Maintenance of databases and invoicing are usually not the main business of a newspaper or magazine. This is the natural task of a bookshop which delivers on-line information on the subject "Bookshop” to a daily newspaper, if possible in the appropriate format. It is especially helpful for the user of the literature database to find additional links to reviewed titles. Amongst others Lehmanns co-operates with the following services: (= on-line service of "Berliner Tageszeitung”, "TIP”, "Berliner Kurier”) (= on-line service of "Berliner Tagesspiegel)” (= on-line service of Axel Springer publishing house) (= information service for doctors, pharmacists and vets)

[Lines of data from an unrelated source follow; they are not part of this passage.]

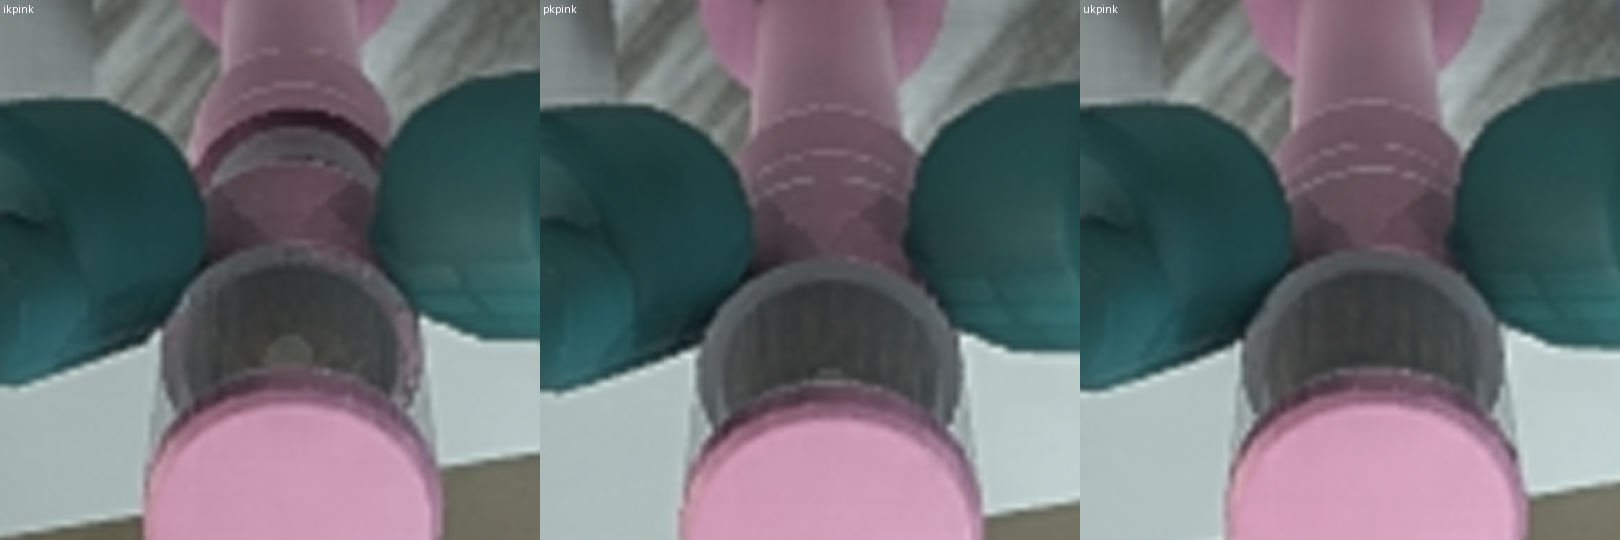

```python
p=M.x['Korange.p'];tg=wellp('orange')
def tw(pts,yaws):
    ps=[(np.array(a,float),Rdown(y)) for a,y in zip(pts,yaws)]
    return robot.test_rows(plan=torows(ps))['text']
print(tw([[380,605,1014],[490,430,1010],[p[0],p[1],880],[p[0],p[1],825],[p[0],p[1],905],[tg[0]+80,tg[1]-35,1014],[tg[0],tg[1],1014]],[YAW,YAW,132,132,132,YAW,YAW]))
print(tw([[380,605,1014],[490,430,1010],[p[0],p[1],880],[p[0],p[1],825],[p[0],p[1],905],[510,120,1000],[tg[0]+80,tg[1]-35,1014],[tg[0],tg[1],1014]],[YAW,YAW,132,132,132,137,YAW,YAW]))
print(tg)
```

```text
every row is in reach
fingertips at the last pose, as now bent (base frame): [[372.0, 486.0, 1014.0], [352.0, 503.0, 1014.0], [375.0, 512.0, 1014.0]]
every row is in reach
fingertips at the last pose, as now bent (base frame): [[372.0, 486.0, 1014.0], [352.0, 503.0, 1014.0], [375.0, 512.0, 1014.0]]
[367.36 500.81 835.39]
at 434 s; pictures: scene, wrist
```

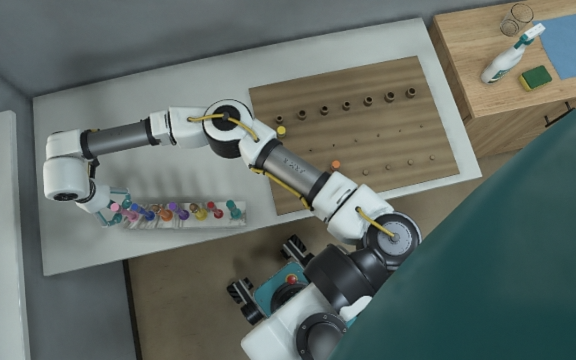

The distribution book trade has long standing experience in the field of accounting and payment systems. Therefore it offers good conditions for the use as well as for trial runs of appropriate payment models for the invoicing with regard to electronic information. If on delivery a personal identity check is possible (address details, delivery note) electronic invoicing systems have been successful for several years in the area of on- and off-line accounting. Until now this has never been a problem for the on-line bookshops. If in doubt, the order simply will not be accepted. But there is great demand on both the customer's and the bookseller's sides to come up with a safe procedure of information exchange which goes beyond the mere data coding (SSL) and can be run economically for "big” as well as for "small” amounts.

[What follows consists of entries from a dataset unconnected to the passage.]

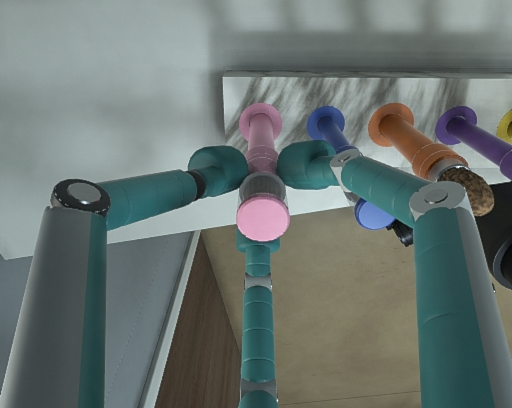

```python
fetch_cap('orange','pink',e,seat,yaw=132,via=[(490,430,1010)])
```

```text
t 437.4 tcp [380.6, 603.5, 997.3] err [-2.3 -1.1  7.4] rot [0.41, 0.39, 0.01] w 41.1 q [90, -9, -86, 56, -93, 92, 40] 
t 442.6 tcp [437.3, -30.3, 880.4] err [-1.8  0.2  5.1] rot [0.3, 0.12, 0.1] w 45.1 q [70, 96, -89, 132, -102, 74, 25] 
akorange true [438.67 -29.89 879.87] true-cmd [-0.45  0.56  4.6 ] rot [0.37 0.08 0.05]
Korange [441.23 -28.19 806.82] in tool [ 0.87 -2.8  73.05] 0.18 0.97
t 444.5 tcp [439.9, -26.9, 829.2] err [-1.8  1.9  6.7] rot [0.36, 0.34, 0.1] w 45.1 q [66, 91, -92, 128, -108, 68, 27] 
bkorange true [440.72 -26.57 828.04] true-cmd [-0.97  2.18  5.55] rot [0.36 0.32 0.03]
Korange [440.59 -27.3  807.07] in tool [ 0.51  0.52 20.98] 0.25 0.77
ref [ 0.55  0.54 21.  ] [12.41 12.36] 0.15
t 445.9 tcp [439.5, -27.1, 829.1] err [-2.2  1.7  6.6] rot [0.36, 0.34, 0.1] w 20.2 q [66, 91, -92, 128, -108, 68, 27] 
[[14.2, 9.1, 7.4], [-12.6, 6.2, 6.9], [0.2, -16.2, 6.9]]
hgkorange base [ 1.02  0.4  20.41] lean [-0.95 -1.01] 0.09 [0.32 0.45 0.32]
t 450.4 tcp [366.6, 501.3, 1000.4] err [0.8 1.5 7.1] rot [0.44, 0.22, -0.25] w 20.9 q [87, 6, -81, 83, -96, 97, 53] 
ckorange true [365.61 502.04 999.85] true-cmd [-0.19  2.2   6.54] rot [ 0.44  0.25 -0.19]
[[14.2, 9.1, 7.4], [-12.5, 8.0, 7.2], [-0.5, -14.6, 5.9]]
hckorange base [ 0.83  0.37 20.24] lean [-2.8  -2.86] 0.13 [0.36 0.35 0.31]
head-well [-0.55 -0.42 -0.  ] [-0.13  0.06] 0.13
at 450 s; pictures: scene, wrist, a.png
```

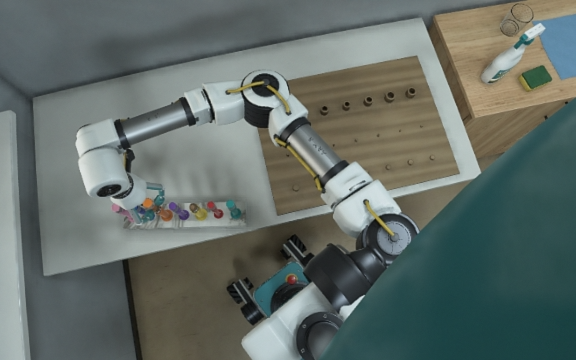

When it comes to electronic information the actual physical delivery process has stopped. Since then it has become obvious that there must be a way to prove and authenticate the order both by the customer and the provider. Whether this can be satisfactorily achieved by using passwords is another matter.

Once the order has been placed several on-line bookshops nowadays offer the customer the possibility to follow the order through the different stages, from the ordering to the tracking when the goods have already left the bookshop.

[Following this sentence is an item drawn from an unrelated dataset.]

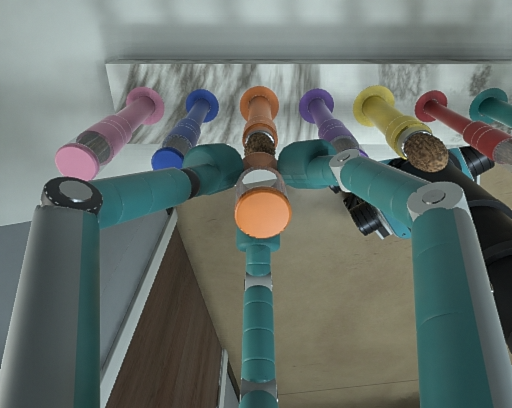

If one believes the general trend, the academic retail book trade will have to face difficult times. As long as publications in the classical sense are concerned there are little alternatives to the retail book trade. But when it comes to the provision of purely electronic publications the ways of distribution have to be reassessed and newly defined.

Within the framework of Global Info (Global Electronic and Multimedia Information Systems for Science and Technology), a development project of bmb+f, Lehmanns is involved in the two main areas of "Metadata” and ”Models of economic efficiency”. Lehmanns, by the way, is the only bookshop that takes part in this project and tries to find new ways of a useful involvement. One aim of this project is to make academic information directly on-line available at the desk of the end-user.

But the exciting question still remains whether or not and how the academic retail book trade will succeed in making a useful contribution to the "beautiful new electronic world”.